The use of distributed ledger technology in finance could improve the quality of bank supervision through the better monitoring of risks in financial markets. This paper argues for “embedded supervision,” in which the incentives of market participants would replace conventional data-verification processes and regulatory compliance could be monitored by simply reading the market’s ledger. The key results describe the conditions under which participants’ incentives would be strong enough to ensure that supervisors could trust the data found in the distributed ledger.

Read More: https://www.bis.org/publ/work811.htm

 

The Macroeconomic Impact of Changes in Economic Bank Capital Buffers

There remains a dearth of empirical evidence on the effects of changing bank capital requirements on lending, lending spreads, and the macroeconomy.
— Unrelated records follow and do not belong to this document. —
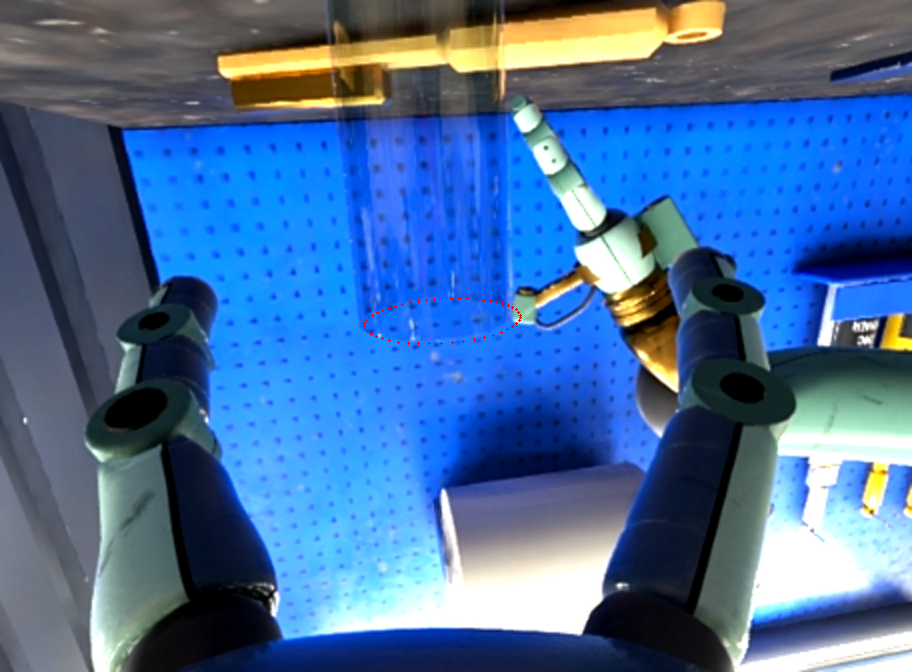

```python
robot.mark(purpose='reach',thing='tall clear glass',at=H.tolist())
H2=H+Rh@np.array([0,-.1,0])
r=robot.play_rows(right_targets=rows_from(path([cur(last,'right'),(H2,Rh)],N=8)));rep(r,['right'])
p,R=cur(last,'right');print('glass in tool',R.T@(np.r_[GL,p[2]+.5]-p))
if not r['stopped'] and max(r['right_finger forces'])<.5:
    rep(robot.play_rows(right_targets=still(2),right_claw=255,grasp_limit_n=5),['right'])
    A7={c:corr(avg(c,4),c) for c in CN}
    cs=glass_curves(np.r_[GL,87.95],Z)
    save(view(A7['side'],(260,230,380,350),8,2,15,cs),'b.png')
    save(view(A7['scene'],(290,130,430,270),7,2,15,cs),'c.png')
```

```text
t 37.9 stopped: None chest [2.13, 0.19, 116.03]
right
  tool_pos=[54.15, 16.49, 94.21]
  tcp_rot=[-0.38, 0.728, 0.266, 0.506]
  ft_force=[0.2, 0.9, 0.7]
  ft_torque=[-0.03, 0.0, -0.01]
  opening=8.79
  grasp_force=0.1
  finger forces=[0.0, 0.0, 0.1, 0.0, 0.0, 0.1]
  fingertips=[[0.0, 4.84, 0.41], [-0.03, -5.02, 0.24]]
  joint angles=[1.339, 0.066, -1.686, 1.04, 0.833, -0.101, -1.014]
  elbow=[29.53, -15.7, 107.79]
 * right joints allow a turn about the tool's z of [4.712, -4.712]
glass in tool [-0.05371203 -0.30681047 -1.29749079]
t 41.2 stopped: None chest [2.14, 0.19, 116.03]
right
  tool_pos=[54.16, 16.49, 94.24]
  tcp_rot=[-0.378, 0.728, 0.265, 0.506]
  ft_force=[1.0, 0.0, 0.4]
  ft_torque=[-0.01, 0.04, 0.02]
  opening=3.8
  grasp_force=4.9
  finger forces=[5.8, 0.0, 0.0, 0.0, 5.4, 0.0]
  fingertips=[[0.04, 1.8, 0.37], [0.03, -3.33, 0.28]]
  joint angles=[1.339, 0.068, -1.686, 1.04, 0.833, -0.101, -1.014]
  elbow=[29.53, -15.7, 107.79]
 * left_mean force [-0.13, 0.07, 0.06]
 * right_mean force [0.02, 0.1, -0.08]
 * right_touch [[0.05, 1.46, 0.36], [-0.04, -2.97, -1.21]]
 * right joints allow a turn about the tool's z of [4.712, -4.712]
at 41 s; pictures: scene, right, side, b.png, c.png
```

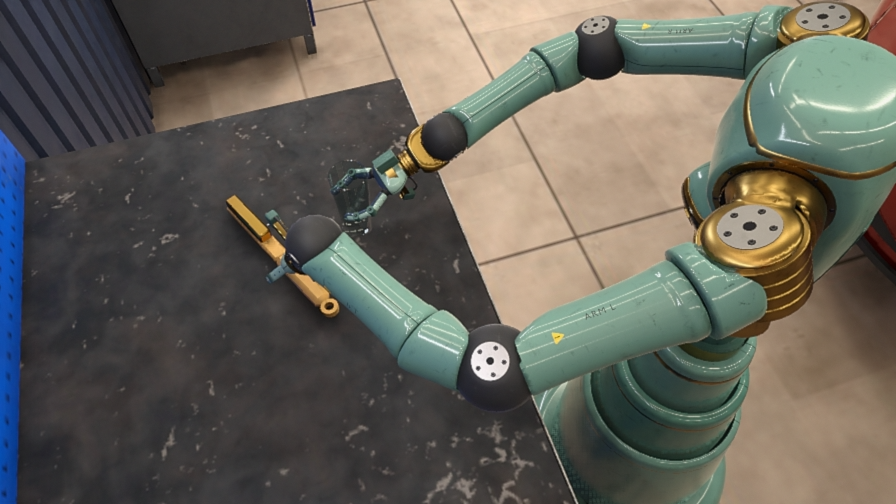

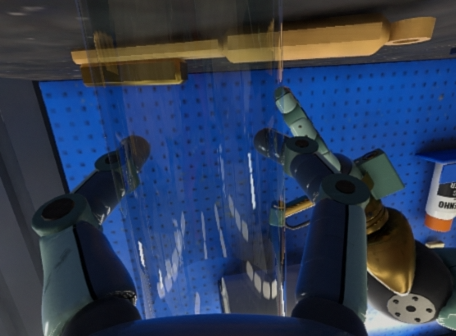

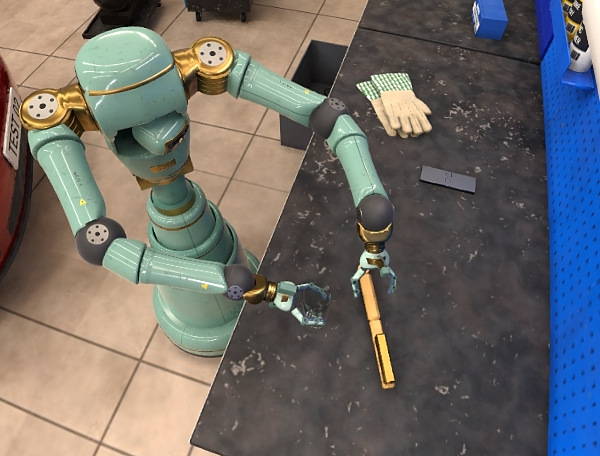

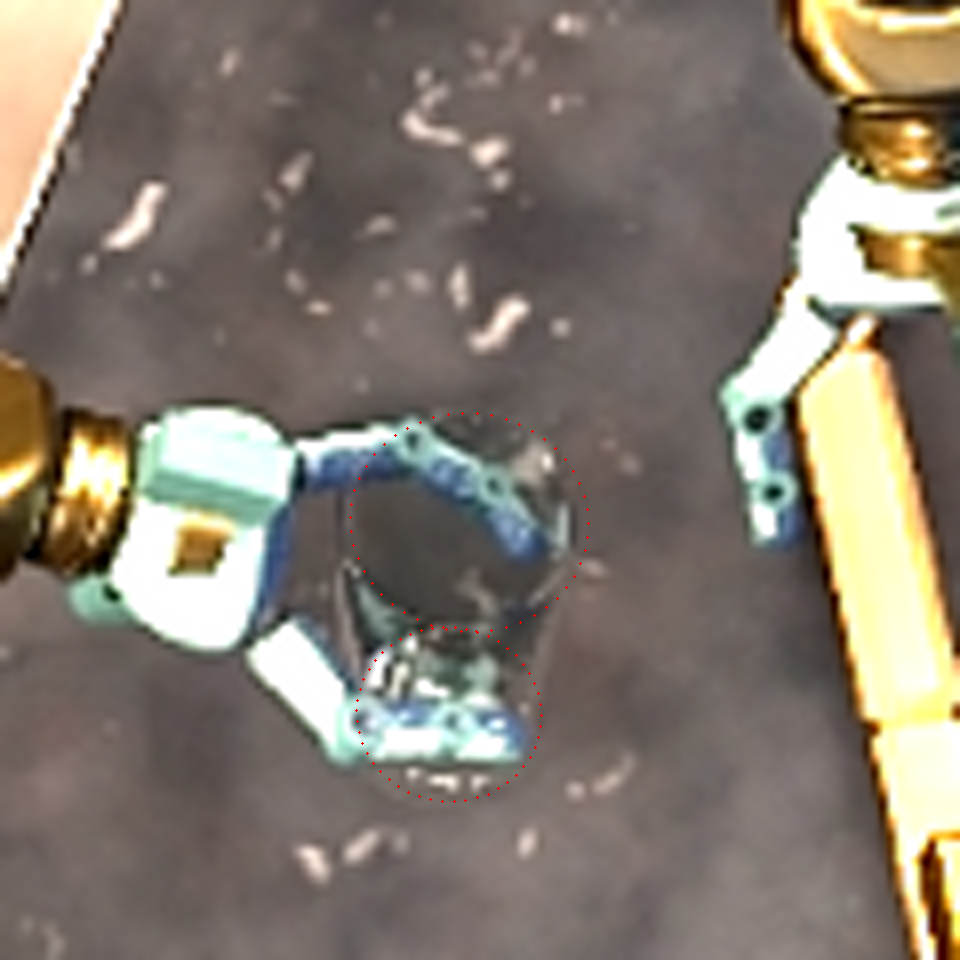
This paper uses bank-level and macroeconomic data to study the effects of changes to bank capital buffers in the four largest euro-area countries. The authors find that a negative shock to capital buffers leads to a decline in bank lending growth, as well as a smaller decline in output and prices.

Read More: https://www.ecb.europa.eu/pub/financial-stability/macroprudential-bulletin/html/ecb.mpbu201909_03~32c1f7bc88.en.html#toc1

 

Market-implied Systemic Risk and Shadow Capital Adequacy

The financial crisis underscored the importance of understanding systemic risk, but properly measuring such risk requires more than just aggregating the default probabilities of individual institutions. This paper provides a forward-looking, distribution-based methodology to measure systemic solvency risk based on market-implied expected losses. Such a market-implied measure of systemic risk complements existing accounting-based capital adequacy assessments and could enable better macroprudential oversight.

Read More: https://www.bankofengland.co.uk/working-paper/2019/market-implied-systemic-risk-and-shadow-capital-adequacy

 

Policy Uncertainty and Bank Mortgage Credit

Firms in the heavily regulated financial sector likely face more uncertainty than others in the face of possible changes to political leadership. This paper analyzes the effect of policy uncertainty on banks’ mortgage lending decisions, decisions that have well-documented implications for financial stability. The authors find that banks reduce mortgage lending during the quarters in which gubernatorial elections are held in their home state, with more uncertain elections leading to larger declines in lending.